All’altra estremità dello spettro ci sono gli attacchi “black box”, in cui gli autori degli attacchi hanno una conoscenza minima o nulla del modello AI. Se il modello fornisce una certezza statistica con la classificazione e, ad esempio, la probabilità che un file sia un malware, gli aggressori possono utilizzare metodi basati sul gradiente.
Possono modificare iterativamente un file malware, controllare la probabilità di malware calcolata dal modello e regolare la successiva serie di modifiche in base alla probabilità di aumento o diminuzione. In questo modo raggiungono il loro obiettivo passo dopo passo, procedendo per tentativi finché il file non riceve una probabilità molto bassa di essere un malware.
Adversarial Machine Learning: come proteggersi
Per proteggere i sistemi di ML, i difensori possono utilizzare metodi in grado di prevenire, rendere più complessi o rilevare gli attacchi. Ad esempio, quando si aggiungono stringhe benigne a un file malware, un modello di classificazione monotonico continuerà a rilevare correttamente il file: per il modello non è importante quanti tratti benigni abbia un file se sono presenti anche tratti malware.
Gli attacchi basati sul gradiente possono essere complicati da modelli che producono solo le cosiddette “hard label”, ovvero nessuna probabilità e solo categorie (ad esempio, “malware” o “applicazione benigna”) come risultato finale.

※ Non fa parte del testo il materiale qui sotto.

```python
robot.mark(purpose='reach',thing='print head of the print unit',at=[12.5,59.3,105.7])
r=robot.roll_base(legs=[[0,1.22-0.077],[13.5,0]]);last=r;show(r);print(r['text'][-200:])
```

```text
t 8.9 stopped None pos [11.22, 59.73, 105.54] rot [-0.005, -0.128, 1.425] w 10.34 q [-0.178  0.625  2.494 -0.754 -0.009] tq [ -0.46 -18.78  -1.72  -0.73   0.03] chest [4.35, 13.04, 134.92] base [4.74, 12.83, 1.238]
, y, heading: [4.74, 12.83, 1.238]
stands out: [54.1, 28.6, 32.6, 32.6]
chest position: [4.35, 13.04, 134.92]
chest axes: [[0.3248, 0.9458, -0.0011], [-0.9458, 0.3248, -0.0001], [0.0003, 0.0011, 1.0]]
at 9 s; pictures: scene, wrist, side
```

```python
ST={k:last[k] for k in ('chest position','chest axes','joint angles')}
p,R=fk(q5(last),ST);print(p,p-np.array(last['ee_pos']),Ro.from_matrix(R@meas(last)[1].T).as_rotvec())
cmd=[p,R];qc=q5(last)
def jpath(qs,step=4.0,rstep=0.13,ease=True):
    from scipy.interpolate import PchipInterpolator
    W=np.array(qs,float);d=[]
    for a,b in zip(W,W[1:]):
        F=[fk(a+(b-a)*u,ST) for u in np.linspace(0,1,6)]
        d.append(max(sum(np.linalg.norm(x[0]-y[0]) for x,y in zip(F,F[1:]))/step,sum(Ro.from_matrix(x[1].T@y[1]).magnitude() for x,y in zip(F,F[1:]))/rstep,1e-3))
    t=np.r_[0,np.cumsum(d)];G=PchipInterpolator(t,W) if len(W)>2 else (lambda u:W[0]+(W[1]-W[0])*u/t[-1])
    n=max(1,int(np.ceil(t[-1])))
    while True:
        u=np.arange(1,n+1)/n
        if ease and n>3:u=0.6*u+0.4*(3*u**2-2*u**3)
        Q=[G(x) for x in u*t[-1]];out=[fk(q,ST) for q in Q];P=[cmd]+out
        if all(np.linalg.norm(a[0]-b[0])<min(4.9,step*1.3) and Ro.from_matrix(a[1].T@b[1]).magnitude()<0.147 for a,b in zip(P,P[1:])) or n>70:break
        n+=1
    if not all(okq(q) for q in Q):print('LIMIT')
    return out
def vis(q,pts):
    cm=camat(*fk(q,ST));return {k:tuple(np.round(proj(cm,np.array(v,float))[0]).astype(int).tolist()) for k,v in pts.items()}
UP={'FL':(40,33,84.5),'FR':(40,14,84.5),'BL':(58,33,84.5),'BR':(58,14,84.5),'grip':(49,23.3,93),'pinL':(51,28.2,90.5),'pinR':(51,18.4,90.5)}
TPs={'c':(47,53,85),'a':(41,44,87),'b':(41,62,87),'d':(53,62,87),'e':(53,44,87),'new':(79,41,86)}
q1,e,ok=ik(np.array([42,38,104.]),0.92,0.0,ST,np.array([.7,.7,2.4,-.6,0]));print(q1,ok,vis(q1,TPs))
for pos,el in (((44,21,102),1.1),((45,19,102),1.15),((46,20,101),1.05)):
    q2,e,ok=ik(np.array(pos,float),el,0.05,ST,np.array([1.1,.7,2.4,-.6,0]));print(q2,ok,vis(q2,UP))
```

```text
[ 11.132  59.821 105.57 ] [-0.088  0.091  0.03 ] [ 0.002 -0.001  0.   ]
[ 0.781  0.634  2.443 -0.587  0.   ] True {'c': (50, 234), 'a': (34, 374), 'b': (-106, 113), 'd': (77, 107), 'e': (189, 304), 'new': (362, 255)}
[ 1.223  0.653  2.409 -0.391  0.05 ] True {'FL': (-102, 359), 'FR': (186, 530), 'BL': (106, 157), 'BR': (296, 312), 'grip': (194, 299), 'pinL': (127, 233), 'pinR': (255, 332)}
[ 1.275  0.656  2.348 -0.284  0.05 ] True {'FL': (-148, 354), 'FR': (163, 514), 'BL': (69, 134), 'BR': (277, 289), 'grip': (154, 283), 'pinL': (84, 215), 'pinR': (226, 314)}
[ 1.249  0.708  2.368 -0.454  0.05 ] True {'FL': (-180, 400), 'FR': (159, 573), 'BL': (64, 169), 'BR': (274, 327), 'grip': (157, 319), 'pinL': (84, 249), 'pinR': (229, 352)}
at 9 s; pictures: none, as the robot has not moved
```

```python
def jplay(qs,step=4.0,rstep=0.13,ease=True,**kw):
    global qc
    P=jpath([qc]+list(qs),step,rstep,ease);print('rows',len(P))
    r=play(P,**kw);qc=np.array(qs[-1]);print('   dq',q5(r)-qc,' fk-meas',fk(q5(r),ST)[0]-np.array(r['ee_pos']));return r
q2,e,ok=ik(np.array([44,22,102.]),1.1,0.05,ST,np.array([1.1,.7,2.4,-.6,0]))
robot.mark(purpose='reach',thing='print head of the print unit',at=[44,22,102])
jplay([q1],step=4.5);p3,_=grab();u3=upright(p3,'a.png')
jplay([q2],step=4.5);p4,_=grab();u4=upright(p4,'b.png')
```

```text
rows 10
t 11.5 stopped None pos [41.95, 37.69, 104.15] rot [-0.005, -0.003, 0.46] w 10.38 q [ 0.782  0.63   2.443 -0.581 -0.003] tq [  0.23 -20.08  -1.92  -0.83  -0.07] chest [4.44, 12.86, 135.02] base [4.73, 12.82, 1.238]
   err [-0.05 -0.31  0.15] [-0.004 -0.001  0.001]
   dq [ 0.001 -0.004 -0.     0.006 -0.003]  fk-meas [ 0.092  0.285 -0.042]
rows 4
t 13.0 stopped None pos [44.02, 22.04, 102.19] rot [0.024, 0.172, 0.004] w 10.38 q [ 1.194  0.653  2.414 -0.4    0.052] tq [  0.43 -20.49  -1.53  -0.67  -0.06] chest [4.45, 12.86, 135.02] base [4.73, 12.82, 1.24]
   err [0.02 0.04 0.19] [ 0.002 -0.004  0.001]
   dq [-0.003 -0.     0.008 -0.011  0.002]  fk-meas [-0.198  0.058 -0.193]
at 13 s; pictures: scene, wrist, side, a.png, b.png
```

Tuttavia, un aggressore potrebbe addestrare un modello proxy basandosi sull’output hard label del modello vittima come baseline di riferimento, supponendo che l’aggressore sia in grado di raccogliere una quantità sufficiente di record di output.
Questo modello proxy può quindi essere utilizzato per approssimare il gradiente del modello vittima. Pertanto, l’obiettivo dei difensori non è quello di sventare la totalità dei possibili attacchi, ma di aumentare il costo che l’avversario deve sostenere per trovare vie percorribili per attaccare i sistemi di ML e di garantire la possibilità di rilevare quando i propri sistemi di ML sono sotto attacco.
I difensori possono accedere a una gamma più ampia di fonti di dati, ad esempio utilizzando l’Extended Detection and Response (XDR) per proteggersi dagli attacchi di Adversarial Machine Learning.
Tuttavia, è importante che gli esperti in sicurezza informatica non si affidino esclusivamente all’AI e non si fidino completamente dei suoi risultati. Considerando che l’AI porta con sé una propria superficie di attacco, gli esperti devono evitare le monoculture di AI e incorporare altri approcci potenti, come gli indicatori di attacco.
In ultima analisi, i fornitori di sicurezza hanno bisogno soprattutto di una cosa: le competenze umane.
Dopo tutto, la capacità di riconoscere gli attacchi ML avversari e di adattare di conseguenza i propri modelli di AI è fondamentale quando si tratta di costruire una strategia di difesa efficace.